Many Happy Returns, but I’m busy trying to persuade myself I’m 21 again, so I’d be grateful if you wouldn’t remind me how
Old you are. I have been Working Out. My Butt is getting Tighter (I am assured. I can’t actually see it without putting my
neck out). I have an ADMIRER. He is American, but he’s a Democrat so that’s all right. Wish me luck.

PS would you like some Birkenstocks for your birthday? I believe they’re quite the Thing.

I saw there were two attachments, and I opened them to find that my mother had e-mailed me two pictures. One was a pair of
very sensible sandals that would soon belong to me. The other was of her paramour, a man with a big smile who must have been
in his fifties.
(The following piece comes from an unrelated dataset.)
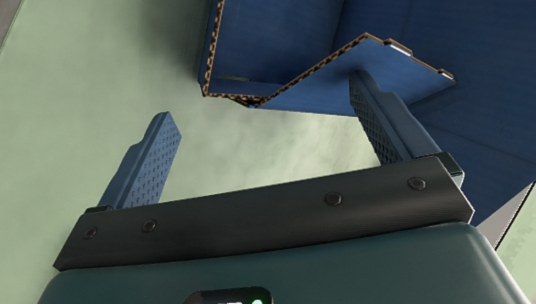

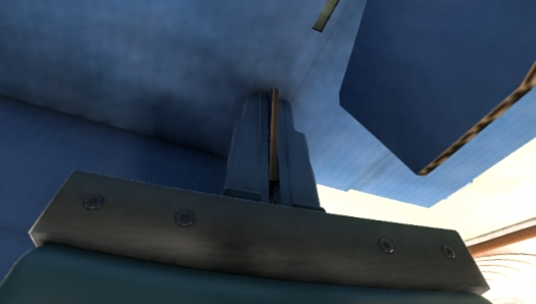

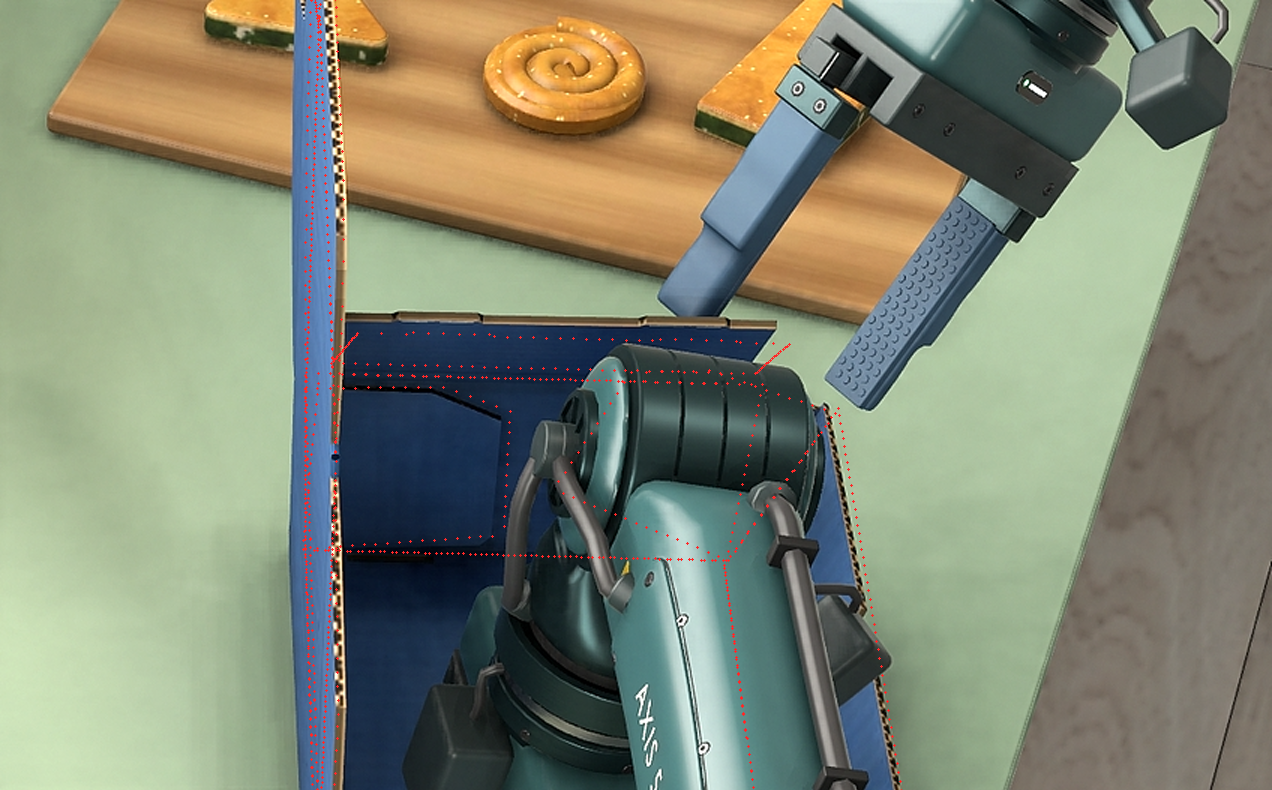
This attachment was titled “Randy.” There was another e-mail from her. I opened it up.

PPS I have just read on the Internet about the missing Baby being Found. What Wonderful News.

It was, of course, quite simply Wonderful News. I held on to that thought and went to sleep.

Chapter Twenty-two

I
spent the morning in Crawley, home to another of my family of missing persons. A forty-three-year-old woman had disappeared
six weeks earlier while out food shopping two months exactly after her husband of twenty-five years had died of leukemia.
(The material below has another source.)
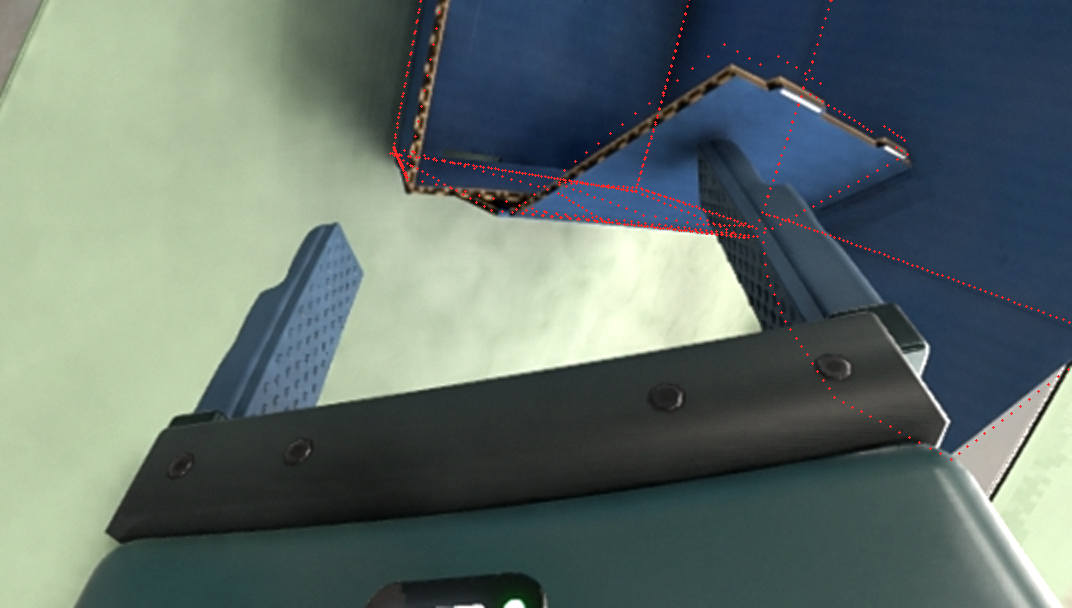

After filming, Dave and I grabbed a quick pub lunch, then we got in the car and headed north on the M23 back toward London,
Dave driving so that I could make some calls. I rang Veronica’s mobile and was surprised she took the call.

“I’ve given you more than twenty-four hours to forgive me,” I said.

She grunted.

“How’s Christopher?”

“He’s alive. He was drugged to keep him quiet. Which could mean that there was only one person involved. It’s possible he
was left alone somewhere, but even so whoever held him could have come and gone knowing he wasn’t going to scream. Anyway,
he’s alive. He’s going to be okay.”

“Are there any long-term effects?”

“There are no guarantees. It’s not the kind of experiment drug companies get permission to do, and we don’t know what doses
he was given.”

“Whoever had him risked doing him real damage.”

“It was a risk, even more so if he really was left for long periods of time on his own. But you don’t have to have a medical
degree these days to get hold of information about dosage, you can just type the name of some drug into your search engine
and away you go. You can probably buy it the same way and have it delivered to your door.”